Non si può vivere senza soffrire
Molti si illudono di poter conseguire la felicità senza imbattersi nella sofferenza, senza pagare il prezzo del cambiamento e della crescita. La vita è contrassegnata dal senso di limite che ne colora ogni esperienza.
Ogni scelta, la più bella, contiene l'ombra del disappunto per tutto ciò che non si è scelto o non è stato possibile conoscere o vivere. Inoltre, anche i momenti più gioiosi nascondono il rammarico della fine: si esaurisce una tappa della vita, una vacanza, un idillio d'amore, un tramonto.
Il soffrire è il prezzo che si paga per i propri attaccamenti.

Non si può soffrire senza sperare
Il principio del soffrire ha valore solo se assume un significato nello sperare. L'uomo non cerca il soffrire per il soffrire, a meno che non sia masochista.
Dare un senso al dolore significa trovarne elementi di luce e trasformarlo in luogo di crescita. Anche la morte più tragica può schiudere slanci di amore insospettati, dare vita a iniziative che umanizzano la comunità cristiana e civile.

Non si può sperare senza aprirsi
La speranza fuorisce quando chi è in lutto non si isola, ma si apre agli altri, al mondo, alla vita. Una ferita che si apre alla luce, gradualmente , si rimargina e guarisce; al contrario, quando si chiude produce pus e sconvolge l'organismo. Il dolore, per sanarsi, invoca apertura di mente e di cuore.
L'aprirsi agli altri richiede umiltà e coraggio, ma poi produce liberazione interiore, equilibrio graduale, opportunità di amare e sentirsi amati.
Il cambiamento: condizione essenziale della crescita
La vita è un viaggio che richiama la vulnerabilità degli attaccamenti e l'inevitabilità delle separazioni.
La legge del distacco è iscritta nella mente, nel cuore, nel corpo e nello spirito.
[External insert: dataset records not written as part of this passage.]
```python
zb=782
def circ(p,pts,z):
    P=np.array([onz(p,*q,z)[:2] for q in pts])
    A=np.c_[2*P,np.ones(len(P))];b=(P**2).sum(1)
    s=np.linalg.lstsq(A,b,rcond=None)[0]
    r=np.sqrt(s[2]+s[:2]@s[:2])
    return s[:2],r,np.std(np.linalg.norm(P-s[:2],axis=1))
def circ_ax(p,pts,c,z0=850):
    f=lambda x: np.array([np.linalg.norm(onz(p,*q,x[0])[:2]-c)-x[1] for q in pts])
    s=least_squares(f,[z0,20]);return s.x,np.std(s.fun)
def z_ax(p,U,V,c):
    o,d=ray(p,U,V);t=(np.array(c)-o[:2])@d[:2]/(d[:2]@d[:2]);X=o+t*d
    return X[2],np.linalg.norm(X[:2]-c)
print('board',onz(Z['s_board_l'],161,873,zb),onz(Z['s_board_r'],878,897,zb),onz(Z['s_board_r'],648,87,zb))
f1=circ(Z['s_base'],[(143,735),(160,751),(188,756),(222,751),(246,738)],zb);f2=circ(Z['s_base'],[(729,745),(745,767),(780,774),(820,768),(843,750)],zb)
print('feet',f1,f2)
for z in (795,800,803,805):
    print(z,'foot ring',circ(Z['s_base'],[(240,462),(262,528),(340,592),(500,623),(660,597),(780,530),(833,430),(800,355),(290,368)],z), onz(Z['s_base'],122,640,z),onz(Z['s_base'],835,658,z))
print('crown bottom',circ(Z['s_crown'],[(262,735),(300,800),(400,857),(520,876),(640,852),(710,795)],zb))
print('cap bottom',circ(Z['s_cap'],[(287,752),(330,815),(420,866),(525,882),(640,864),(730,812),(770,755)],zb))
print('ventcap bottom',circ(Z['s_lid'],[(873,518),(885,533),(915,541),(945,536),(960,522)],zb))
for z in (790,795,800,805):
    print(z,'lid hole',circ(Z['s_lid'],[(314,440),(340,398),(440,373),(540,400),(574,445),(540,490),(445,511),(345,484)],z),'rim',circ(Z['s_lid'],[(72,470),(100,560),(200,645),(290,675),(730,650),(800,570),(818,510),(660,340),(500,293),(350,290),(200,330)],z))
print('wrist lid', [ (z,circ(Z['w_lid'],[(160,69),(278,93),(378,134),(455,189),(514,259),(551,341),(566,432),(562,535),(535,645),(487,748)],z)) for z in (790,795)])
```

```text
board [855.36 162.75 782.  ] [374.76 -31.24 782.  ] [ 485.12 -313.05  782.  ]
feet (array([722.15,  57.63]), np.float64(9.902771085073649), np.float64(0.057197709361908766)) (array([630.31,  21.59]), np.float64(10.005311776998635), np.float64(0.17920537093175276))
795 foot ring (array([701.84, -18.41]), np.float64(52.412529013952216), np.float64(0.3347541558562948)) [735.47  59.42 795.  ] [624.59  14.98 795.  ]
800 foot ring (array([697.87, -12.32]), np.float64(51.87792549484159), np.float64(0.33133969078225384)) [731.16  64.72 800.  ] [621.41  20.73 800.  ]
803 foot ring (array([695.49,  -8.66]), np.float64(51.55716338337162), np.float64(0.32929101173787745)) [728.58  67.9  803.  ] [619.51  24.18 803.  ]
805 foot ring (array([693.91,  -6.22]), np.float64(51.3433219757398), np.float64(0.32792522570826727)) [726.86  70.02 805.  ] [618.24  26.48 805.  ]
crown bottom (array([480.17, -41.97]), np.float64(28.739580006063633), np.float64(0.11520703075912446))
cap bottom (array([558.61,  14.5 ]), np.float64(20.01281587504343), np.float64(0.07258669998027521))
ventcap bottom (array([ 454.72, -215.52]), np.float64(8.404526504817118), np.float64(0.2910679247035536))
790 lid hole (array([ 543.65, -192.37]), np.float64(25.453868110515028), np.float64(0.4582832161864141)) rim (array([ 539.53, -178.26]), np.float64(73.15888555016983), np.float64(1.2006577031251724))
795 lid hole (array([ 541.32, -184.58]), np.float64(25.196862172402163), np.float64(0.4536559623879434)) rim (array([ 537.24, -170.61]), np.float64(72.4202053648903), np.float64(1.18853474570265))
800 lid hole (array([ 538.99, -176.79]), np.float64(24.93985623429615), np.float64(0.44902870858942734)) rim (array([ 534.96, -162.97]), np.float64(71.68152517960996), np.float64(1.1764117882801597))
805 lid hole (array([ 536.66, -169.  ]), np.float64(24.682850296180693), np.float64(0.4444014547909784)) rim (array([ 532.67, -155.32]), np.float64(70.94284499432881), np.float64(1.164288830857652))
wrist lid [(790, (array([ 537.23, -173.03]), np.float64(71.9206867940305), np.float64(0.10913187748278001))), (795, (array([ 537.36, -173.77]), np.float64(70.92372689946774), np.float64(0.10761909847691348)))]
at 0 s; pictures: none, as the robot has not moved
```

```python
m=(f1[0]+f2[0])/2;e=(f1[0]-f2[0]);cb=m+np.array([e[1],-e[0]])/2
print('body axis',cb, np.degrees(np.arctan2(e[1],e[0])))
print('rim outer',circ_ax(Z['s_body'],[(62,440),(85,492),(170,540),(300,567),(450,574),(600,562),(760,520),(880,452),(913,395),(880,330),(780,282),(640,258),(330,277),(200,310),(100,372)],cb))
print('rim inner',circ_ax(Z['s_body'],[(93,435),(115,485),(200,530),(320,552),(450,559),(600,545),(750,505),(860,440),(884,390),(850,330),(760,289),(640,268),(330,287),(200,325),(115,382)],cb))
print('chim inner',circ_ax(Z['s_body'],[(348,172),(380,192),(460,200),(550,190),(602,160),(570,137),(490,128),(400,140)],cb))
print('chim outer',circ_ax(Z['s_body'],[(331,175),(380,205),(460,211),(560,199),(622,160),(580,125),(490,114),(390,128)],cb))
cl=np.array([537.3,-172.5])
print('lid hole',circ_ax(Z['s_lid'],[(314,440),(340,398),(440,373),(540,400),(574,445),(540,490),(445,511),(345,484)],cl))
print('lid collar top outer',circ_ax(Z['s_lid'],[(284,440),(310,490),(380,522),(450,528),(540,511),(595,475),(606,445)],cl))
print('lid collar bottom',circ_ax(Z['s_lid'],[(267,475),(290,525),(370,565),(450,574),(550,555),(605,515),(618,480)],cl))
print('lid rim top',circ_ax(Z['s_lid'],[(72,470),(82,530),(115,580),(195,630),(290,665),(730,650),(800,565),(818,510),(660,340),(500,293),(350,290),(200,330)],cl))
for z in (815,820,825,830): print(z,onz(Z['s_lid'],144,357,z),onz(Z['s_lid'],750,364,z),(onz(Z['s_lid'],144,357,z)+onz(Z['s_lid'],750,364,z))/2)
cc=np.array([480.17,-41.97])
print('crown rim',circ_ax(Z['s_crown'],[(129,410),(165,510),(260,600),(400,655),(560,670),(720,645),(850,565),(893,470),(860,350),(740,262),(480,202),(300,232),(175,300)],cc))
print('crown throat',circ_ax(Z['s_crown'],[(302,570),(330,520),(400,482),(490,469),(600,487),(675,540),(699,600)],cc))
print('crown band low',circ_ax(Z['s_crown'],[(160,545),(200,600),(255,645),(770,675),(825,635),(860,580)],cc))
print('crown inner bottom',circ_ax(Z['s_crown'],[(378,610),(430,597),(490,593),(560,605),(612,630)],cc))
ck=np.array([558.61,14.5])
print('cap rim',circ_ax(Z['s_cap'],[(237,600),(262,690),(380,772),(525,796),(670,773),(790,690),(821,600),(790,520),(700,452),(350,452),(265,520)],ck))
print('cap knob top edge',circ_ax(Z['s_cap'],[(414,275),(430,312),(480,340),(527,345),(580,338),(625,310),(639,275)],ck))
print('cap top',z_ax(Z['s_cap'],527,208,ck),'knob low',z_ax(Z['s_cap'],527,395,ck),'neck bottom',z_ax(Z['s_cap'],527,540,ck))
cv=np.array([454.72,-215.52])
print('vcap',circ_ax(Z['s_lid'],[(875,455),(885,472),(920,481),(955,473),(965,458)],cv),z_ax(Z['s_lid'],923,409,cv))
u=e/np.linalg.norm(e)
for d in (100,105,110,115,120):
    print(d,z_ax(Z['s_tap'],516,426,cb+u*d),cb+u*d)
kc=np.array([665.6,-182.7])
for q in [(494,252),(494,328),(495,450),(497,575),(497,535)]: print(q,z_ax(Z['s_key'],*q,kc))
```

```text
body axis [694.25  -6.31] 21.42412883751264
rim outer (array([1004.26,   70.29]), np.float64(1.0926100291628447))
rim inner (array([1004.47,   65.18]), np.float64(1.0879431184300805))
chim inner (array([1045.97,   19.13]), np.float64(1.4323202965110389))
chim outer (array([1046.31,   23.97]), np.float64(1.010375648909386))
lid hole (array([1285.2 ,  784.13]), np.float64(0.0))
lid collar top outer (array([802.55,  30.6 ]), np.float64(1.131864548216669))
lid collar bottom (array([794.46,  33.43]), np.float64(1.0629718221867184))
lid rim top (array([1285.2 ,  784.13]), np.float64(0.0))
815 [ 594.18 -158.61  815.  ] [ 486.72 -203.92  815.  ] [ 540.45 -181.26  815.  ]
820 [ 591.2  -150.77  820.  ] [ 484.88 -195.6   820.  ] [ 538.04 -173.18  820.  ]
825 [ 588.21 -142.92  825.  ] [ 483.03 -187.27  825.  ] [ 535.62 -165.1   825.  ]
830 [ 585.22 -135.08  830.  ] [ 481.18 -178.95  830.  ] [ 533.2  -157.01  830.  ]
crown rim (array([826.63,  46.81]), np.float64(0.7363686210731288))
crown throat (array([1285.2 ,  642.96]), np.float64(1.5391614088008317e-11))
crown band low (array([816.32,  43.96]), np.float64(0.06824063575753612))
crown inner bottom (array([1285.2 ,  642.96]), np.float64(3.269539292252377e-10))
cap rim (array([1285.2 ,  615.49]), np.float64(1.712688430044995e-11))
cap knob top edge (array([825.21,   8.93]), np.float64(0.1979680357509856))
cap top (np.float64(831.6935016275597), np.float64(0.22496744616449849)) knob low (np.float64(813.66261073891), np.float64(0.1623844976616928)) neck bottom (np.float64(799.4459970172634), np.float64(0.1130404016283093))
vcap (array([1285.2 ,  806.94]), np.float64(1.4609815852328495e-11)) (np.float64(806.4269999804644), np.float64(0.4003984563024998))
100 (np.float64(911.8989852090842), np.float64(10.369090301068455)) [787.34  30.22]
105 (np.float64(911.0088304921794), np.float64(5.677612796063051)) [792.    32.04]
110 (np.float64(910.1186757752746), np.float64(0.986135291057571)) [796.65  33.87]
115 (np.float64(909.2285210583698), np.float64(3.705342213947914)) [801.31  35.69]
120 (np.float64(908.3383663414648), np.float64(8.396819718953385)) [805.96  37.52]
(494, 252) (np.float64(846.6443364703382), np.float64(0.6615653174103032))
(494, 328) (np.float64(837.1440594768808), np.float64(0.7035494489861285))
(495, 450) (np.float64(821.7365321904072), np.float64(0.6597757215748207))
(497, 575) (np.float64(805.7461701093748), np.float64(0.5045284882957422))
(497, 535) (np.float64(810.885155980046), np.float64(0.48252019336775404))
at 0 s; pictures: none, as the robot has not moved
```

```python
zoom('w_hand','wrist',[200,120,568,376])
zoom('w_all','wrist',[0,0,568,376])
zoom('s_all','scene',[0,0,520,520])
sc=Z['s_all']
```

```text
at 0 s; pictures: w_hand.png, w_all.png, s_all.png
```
Da una parte, questa verità dell'esistenza produce sofferenza e travaglio, dall'altra, favorisce la crescita e la maturazione.
Risulta facile capire come i distacchi e le separazioni causino afflizione e patimento; è invece più difficile scoprirne la fecondità e gli stimoli innovativi.
A livello mentale, ad esempio, cosa succederebbe se una persona rimanesse prigioniera dei propri schemi mentali e pregiudizi, delle proprie fissazioni e rigidità, che generano solo false sicurezze e mancanza di apertura e dinamismo?
A livello affettivo, quali ricadute negative potrebbero avere atteggiamenti di eccessivo attaccamento o gelosia nei confronti di persone amate, l'uso di sentimenti per colpevolizzare o strumentalizzare il prossimo, l'attivazione di meccanismi di difesa quali la proiezione, la negazione o l'isolamento, che impediscono un sereno confronto con la realtà e con gli altri?
A livello fisico, quali compensazioni potrebbero nascondersi dietro un'ossessiva cura del corpo o all'ombra di un eccessivo uso di farmaci, del consumo smodato di cibi e bevande, dell'incremento di malattie psicosomatiche, del rifiuto di riconcigliarsi con la legge dell'evoluzione e dell'invecchiamento?
A livello spirituale, quale prezzo si potrebbe pagare per rimanere schiavi del materialismo e della ricerca spasmodica del piacere, per la difesa degli atteggiamenti narcisistici ed egoistici che interferiscono con la capacità di donarsi agli altri e di aprirsi a una visione più prodonda delle cose, in cui l'esistenza è vista come un cammino più che come un destino?
Chiaramente il distacco non solo genera incomodità, disagio e dolore, ma è anche un invito e passaggio necessario per la trasformazione personale.